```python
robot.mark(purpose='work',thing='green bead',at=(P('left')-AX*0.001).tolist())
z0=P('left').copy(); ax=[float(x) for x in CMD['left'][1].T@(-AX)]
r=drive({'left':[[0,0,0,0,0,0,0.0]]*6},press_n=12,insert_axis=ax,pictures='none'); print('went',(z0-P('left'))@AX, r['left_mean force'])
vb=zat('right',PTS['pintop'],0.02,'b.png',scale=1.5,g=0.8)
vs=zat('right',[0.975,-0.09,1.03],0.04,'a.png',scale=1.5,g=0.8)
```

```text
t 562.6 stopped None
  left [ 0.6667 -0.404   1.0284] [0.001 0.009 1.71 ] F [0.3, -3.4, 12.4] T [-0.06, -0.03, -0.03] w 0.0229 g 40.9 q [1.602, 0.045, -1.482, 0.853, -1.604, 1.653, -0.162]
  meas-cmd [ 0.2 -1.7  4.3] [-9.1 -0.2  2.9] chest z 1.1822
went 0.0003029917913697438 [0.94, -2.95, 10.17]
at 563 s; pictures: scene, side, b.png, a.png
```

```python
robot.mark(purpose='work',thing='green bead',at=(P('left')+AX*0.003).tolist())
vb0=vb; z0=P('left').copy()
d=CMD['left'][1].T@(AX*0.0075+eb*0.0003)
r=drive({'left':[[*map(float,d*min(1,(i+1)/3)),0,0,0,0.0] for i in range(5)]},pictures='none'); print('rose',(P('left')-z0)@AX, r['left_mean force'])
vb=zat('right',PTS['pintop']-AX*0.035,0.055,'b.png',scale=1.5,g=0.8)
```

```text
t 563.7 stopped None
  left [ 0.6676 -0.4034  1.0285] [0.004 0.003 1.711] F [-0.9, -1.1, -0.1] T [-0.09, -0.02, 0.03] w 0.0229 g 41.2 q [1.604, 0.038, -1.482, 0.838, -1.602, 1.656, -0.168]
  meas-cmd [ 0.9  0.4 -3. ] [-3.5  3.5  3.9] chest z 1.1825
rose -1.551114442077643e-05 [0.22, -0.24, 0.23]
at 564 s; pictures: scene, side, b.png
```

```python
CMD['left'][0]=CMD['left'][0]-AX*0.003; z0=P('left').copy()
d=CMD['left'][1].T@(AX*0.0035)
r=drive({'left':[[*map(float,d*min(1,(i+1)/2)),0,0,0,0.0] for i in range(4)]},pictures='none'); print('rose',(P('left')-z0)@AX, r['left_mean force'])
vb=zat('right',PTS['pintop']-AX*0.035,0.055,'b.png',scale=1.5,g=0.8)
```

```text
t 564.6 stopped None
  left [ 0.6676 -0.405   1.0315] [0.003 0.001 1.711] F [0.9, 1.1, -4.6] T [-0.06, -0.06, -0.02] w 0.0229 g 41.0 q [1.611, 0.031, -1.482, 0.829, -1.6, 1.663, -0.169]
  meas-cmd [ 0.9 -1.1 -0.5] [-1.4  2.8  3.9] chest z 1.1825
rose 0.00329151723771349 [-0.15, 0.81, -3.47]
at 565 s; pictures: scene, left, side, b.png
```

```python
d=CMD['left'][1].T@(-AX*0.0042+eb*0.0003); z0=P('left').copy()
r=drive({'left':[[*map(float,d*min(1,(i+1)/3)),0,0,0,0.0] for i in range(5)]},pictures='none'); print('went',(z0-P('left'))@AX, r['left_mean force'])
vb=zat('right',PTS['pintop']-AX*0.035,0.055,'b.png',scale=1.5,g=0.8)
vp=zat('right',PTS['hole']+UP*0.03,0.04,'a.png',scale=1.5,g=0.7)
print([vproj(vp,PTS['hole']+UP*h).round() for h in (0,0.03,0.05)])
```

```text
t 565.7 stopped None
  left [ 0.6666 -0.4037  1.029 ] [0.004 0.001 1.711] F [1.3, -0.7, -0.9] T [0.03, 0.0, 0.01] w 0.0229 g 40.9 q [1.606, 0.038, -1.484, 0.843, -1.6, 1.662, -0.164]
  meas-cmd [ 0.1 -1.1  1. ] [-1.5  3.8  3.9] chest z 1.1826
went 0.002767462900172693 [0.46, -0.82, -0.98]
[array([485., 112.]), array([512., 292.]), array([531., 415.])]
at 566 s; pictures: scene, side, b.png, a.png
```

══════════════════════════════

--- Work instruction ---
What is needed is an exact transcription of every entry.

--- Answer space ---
```python
robot.mark(purpose='work',thing='green bead',at=(P('left')-AX*0.001).tolist())
z0=P('left').copy(); ax=[float(x) for x in CMD['left'][1].T@(-AX)]
r=drive({'left':[[0,0,0,0,0,0,0.0]]*6},press_n=12,insert_axis=ax,pictures='none'); print('went',(z0-P('left'))@AX, r['left_mean force'])
vb=zat('right',PTS['pintop'],0.02,'b.png',scale=1.5,g=0.8)
vs=zat('right',[0.975,-0.09,1.03],0.04,'a.png',scale=1.5,g=0.8)
```

```text
t 562.6 stopped None
  left [ 0.6667 -0.404   1.0284] [0.001 0.009 1.71 ] F [0.3, -3.4, 12.4] T [-0.06, -0.03, -0.03] w 0.0229 g 40.9 q [1.602, 0.045, -1.482, 0.853, -1.604, 1.653, -0.162]
  meas-cmd [ 0.2 -1.7  4.3] [-9.1 -0.2  2.9] chest z 1.1822
went 0.0003029917913697438 [0.94, -2.95, 10.17]
at 563 s; pictures: scene, side, b.png, a.png
```

```python
robot.mark(purpose='work',thing='green bead',at=(P('left')+AX*0.003).tolist())
vb0=vb; z0=P('left').copy()
d=CMD['left'][1].T@(AX*0.0075+eb*0.0003)
r=drive({'left':[[*map(float,d*min(1,(i+1)/3)),0,0,0,0.0] for i in range(5)]},pictures='none'); print('rose',(P('left')-z0)@AX, r['left_mean force'])
vb=zat('right',PTS['pintop']-AX*0.035,0.055,'b.png',scale=1.5,g=0.8)
```

```text
t 563.7 stopped None
  left [ 0.6676 -0.4034  1.0285] [0.004 0.003 1.711] F [-0.9, -1.1, -0.1] T [-0.09, -0.02, 0.03] w 0.0229 g 41.2 q [1.604, 0.038, -1.482, 0.838, -1.602, 1.656, -0.168]
  meas-cmd [ 0.9  0.4 -3. ] [-3.5  3.5  3.9] chest z 1.1825
rose -1.551114442077643e-05 [0.22, -0.24, 0.23]
at 564 s; pictures: scene, side, b.png
```

```python
CMD['left'][0]=CMD['left'][0]-AX*0.003; z0=P('left').copy()
d=CMD['left'][1].T@(AX*0.0035)
r=drive({'left':[[*map(float,d*min(1,(i+1)/2)),0,0,0,0.0] for i in range(4)]},pictures='none'); print('rose',(P('left')-z0)@AX, r['left_mean force'])
vb=zat('right',PTS['pintop']-AX*0.035,0.055,'b.png',scale=1.5,g=0.8)
```

```text
t 564.6 stopped None
  left [ 0.6676 -0.405   1.0315] [0.003 0.001 1.711] F [0.9, 1.1, -4.6] T [-0.06, -0.06, -0.02] w 0.0229 g 41.0 q [1.611, 0.031, -1.482, 0.829, -1.6, 1.663, -0.169]
  meas-cmd [ 0.9 -1.1 -0.5] [-1.4  2.8  3.9] chest z 1.1825
rose 0.00329151723771349 [-0.15, 0.81, -3.47]
at 565 s; pictures: scene, left, side, b.png
```

```python
d=CMD['left'][1].T@(-AX*0.0042+eb*0.0003); z0=P('left').copy()
r=drive({'left':[[*map(float,d*min(1,(i+1)/3)),0,0,0,0.0] for i in range(5)]},pictures='none'); print('went',(z0-P('left'))@AX, r['left_mean force'])
vb=zat('right',PTS['pintop']-AX*0.035,0.055,'b.png',scale=1.5,g=0.8)
vp=zat('right',PTS['hole']+UP*0.03,0.04,'a.png',scale=1.5,g=0.7)
print([vproj(vp,PTS['hole']+UP*h).round() for h in (0,0.03,0.05)])
```

```text
t 565.7 stopped None
  left [ 0.6666 -0.4037  1.029 ] [0.004 0.001 1.711] F [1.3, -0.7, -0.9] T [0.03, 0.0, 0.01] w 0.0229 g 40.9 q [1.606, 0.038, -1.484, 0.843, -1.6, 1.662, -0.164]
  meas-cmd [ 0.1 -1.1  1. ] [-1.5  3.8  3.9] chest z 1.1826
went 0.002767462900172693 [0.46, -0.82, -0.98]
[array([485., 112.]), array([512., 292.]), array([531., 415.])]
at 566 s; pictures: scene, side, b.png, a.png
```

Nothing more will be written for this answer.